Satu Minggu sudah wajah Finn murung. Bibir seksi yang biasa melengkung ke atas, kini membentuk garis lurus. Bicara pun seadanya. Jika ada yang bertanya, dijawab singkat, selebihnya diam.
Khawatir dengan keadaan sang putra, Diana menghubungi Ramon dan Manda. Ia ingin mengetahui permasalahan apa yang tengah menimpa anak tunggalnya lewat mereka. Sebab, dengannya tak mau terbuka.
“Mami, Manda kangen. Maaf, Marcel gak bisa ikut, sedang di luar kota dan anak-anak sama Mama pergi ke mal.”
“Mami juga kangen. Ya, sudah tak apa.” Terdengar helaan napas dari Diana. “Kapan Mami bisa ajak cucu ke mal juga? Manda, Marcel, rayulah Finn supaya cepat menikah seperti kalian.”
“Iya, Mi. Kita siap menjalankan misi.” Manda mengerling seraya mengangkat jempol.
Diana tersenyum, lalu menatap Ramon. “Grace ke mana?”
“Tadi Grace mau ikut, Mi.
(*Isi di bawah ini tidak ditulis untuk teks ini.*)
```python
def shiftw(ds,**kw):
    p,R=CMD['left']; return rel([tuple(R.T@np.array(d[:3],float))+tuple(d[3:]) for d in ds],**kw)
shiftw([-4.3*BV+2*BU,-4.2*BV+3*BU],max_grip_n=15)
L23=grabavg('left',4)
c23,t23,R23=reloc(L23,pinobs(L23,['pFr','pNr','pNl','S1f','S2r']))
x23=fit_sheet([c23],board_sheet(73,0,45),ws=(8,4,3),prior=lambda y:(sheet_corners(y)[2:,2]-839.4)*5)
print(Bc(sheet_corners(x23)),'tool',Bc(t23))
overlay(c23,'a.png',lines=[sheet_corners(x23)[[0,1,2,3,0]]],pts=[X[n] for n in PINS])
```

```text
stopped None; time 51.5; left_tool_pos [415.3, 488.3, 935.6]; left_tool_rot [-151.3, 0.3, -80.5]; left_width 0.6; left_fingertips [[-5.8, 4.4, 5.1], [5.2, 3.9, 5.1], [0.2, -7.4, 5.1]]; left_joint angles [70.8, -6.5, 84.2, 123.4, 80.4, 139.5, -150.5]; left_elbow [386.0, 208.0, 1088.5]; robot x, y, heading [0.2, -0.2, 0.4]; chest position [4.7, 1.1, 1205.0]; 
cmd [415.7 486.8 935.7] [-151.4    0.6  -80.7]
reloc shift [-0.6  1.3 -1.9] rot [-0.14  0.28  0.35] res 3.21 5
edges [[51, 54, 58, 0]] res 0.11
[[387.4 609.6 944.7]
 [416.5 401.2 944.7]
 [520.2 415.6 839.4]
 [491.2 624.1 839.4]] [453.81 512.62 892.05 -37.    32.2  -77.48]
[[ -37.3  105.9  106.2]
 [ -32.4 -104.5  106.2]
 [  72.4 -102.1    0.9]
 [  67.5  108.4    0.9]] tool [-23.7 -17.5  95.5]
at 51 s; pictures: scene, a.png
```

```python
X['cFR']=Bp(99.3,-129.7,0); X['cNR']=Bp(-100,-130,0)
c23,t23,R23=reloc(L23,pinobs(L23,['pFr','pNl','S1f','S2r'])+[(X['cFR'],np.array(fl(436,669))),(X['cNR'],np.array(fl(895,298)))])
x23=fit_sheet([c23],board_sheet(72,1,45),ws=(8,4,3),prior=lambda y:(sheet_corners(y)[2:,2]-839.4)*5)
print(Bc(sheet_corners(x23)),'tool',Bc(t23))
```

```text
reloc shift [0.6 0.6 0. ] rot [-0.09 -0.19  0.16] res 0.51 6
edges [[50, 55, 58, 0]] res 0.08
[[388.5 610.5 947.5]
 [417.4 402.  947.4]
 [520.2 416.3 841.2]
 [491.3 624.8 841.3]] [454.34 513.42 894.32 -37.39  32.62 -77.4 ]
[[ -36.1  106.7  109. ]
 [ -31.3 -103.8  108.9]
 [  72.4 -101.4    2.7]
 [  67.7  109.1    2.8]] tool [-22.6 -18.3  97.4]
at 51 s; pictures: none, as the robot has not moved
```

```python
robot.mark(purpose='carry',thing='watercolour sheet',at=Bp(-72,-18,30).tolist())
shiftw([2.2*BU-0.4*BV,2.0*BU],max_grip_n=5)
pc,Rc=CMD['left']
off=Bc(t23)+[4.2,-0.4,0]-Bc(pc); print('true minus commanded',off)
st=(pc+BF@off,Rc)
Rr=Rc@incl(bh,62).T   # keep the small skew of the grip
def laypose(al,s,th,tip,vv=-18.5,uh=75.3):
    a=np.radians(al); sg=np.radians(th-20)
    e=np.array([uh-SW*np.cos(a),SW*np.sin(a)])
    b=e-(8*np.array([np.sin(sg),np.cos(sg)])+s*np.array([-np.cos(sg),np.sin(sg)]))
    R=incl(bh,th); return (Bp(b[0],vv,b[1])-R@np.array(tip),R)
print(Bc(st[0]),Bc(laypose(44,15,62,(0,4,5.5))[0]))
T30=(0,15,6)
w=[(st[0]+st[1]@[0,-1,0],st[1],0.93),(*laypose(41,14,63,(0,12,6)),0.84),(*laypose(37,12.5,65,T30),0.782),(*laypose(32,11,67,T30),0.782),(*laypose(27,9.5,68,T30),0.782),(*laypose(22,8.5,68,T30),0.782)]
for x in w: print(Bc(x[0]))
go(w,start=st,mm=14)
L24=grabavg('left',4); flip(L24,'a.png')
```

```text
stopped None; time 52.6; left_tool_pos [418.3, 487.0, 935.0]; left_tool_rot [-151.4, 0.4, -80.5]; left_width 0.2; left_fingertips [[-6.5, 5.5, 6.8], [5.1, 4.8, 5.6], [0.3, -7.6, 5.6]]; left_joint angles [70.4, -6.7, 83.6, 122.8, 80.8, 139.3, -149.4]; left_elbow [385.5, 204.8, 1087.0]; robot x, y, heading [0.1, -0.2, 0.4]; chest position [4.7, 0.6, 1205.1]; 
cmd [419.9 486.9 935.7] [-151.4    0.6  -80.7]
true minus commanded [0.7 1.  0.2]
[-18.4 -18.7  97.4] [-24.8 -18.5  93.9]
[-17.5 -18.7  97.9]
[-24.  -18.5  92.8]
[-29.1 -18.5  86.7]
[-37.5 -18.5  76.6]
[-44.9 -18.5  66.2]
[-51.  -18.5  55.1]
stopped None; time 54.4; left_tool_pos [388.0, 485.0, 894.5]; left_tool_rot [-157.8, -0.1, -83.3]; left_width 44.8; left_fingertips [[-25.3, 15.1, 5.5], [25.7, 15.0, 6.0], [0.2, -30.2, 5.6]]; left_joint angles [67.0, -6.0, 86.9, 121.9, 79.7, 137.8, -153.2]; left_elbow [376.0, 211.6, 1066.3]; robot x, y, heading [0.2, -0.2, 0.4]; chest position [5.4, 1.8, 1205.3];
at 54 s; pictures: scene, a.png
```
Tapi, ada Oma datang. Jadi, hanya bisa titip salam buat Mami. Katanya kangen kue buatan Mami.” Ramon menjelaskan perihal ketidakhadiran sang istri.
“Kalau sudah senggang, bawa Grace kemari. Nanti Mami buatkan yang banyak.”
“Beres, Mi.” Ramon tersenyum.
“Ya, sudah. Langsung saja ke kolam renang. Perjaka tua itu sedang merenung di ayunan. Jangan lupa pesan Mami, suruh Finn cepat menikah.”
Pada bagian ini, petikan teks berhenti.